Deux oreilles dépassent du lit. Les deux oreilles pointues de Virginia, d'humeur de chien, d'humeur de loup. Rien ne va, tout lui est devenu odieux, ses amis, sa sœur, jusqu'au soleil qu'il faut bannir. D'abord désemparée, la sœur, Vanessa, va trouver du bout de ses pinceaux comment faire revenir Virginia parmi les humains. Ensembles, elles inventent Bloomsberry, terre de cocagne où les gâteaux poussent dans les arbres, au milieu d'une débauche de couleurs. Un jardin peuplé d'animaux, de fleurs, de balançoires, de quoi peupler l'esprit de Virginia et la conduire vers sa métamorphose.

virginia wolf

Voici un album comme un millefeuille, une gourmandise aux multiples lectures possibles. En premier lieu, l'histoire simple d'une fillette au mal être spectaculaire au point de la transformer en loup.

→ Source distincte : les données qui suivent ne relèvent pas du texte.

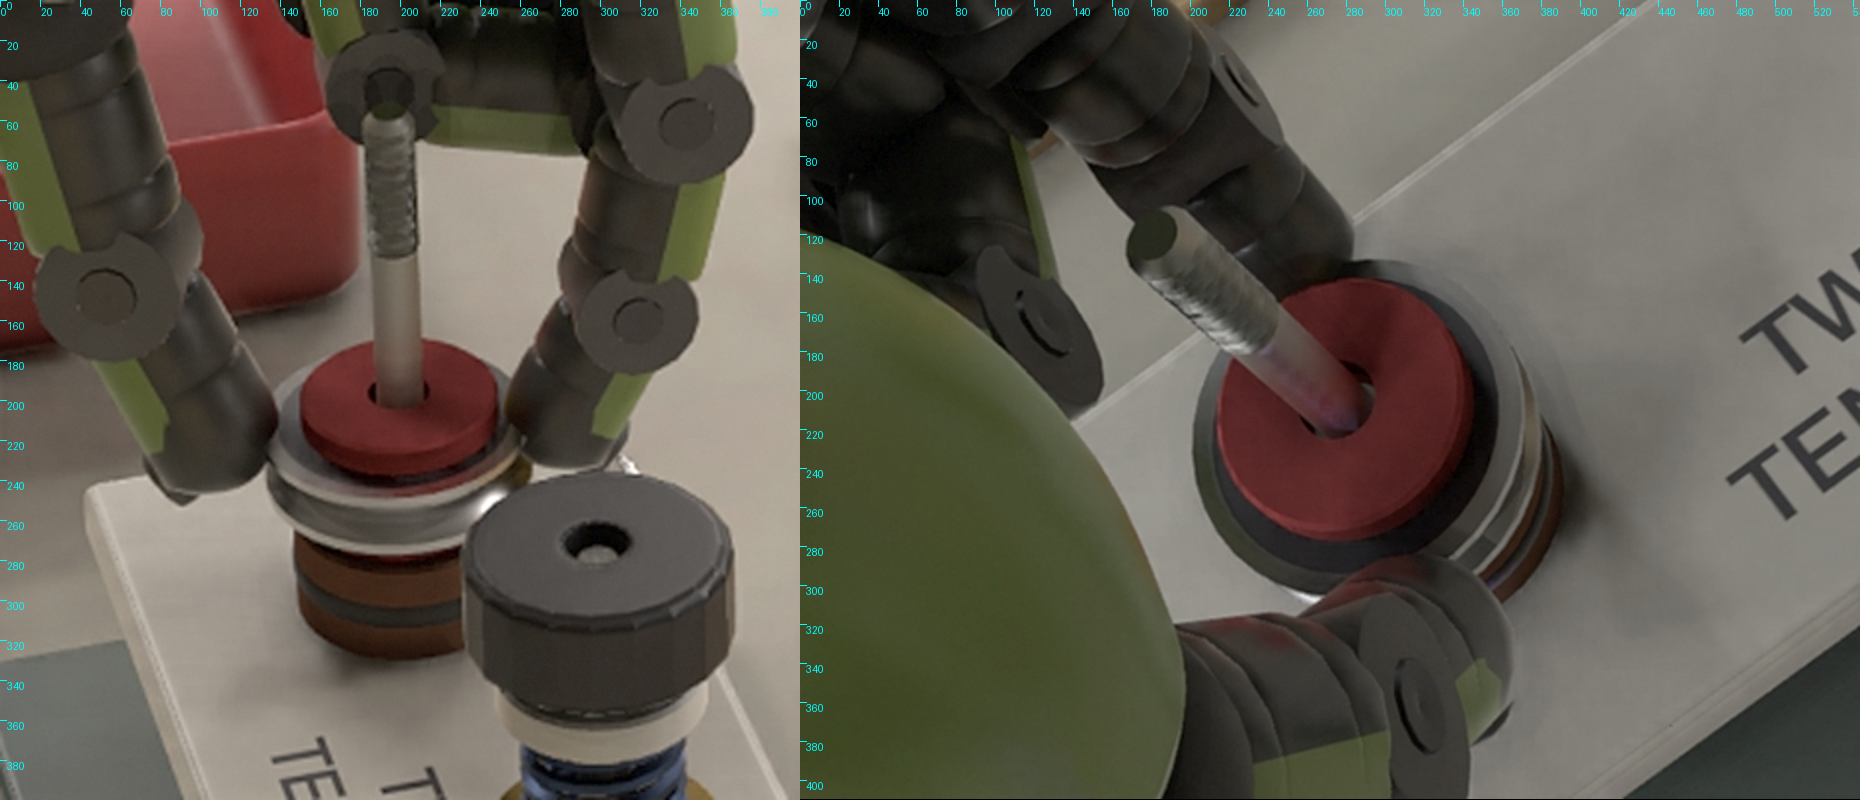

Isabelle Arsenault inscrit d'abord Virginia dans un univers aux teintes bleutées, grises, sourdes, derrière des volets tirés. La lumière est tout à coup imposée par un coquelicot, au cœur d'une double page éclatante de vie, mue par un mouvement ascendant. Un mouvement réaffirmé par la suite, jusque dans le texte.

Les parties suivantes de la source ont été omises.